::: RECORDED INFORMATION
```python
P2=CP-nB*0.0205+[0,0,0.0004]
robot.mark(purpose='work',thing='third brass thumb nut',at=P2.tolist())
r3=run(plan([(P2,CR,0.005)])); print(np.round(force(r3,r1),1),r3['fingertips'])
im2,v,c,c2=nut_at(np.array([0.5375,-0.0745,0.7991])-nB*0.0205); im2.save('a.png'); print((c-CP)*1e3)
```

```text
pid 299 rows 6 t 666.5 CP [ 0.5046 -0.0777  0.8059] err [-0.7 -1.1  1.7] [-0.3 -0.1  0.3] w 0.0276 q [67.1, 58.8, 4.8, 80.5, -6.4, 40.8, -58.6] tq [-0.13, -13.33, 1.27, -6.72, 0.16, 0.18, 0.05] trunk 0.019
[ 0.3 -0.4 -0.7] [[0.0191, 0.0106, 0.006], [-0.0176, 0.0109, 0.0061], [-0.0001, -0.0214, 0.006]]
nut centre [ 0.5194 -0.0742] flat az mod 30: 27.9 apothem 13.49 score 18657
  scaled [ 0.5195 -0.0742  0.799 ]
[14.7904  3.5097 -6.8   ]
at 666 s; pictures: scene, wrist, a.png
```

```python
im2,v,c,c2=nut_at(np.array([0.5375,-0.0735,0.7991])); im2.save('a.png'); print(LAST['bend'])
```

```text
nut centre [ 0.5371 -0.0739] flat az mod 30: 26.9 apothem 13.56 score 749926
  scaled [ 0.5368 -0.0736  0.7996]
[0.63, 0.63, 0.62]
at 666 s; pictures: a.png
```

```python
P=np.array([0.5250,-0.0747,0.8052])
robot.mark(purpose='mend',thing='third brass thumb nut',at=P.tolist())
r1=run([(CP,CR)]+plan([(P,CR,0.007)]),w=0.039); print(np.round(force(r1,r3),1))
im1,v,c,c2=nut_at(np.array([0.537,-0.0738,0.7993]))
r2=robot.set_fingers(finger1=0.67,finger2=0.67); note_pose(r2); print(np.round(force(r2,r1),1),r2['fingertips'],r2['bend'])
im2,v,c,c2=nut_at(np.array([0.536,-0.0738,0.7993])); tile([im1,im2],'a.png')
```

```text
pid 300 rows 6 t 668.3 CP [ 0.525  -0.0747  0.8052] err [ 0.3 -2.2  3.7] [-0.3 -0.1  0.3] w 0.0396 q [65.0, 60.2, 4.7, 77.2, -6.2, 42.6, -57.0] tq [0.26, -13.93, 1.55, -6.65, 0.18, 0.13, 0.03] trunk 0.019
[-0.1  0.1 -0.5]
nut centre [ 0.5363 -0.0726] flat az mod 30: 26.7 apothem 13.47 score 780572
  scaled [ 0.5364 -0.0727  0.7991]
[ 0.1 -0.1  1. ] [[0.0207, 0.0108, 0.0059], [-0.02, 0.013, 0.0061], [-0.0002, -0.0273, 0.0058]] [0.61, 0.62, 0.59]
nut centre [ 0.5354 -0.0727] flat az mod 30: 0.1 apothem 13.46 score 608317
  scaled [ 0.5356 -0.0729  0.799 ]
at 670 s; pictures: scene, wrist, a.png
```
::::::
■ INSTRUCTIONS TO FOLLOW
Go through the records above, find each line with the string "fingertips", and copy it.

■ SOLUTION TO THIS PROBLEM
r3=run(plan([(P2,CR,0.005)])); print(np.round(force(r3,r1),1),r3['fingertips'])
r2=robot.set_fingers(finger1=0.67,finger2=0.67); note_pose(r2); print(np.round(force(r2,r1),1),r2['fingertips'],r2['bend'])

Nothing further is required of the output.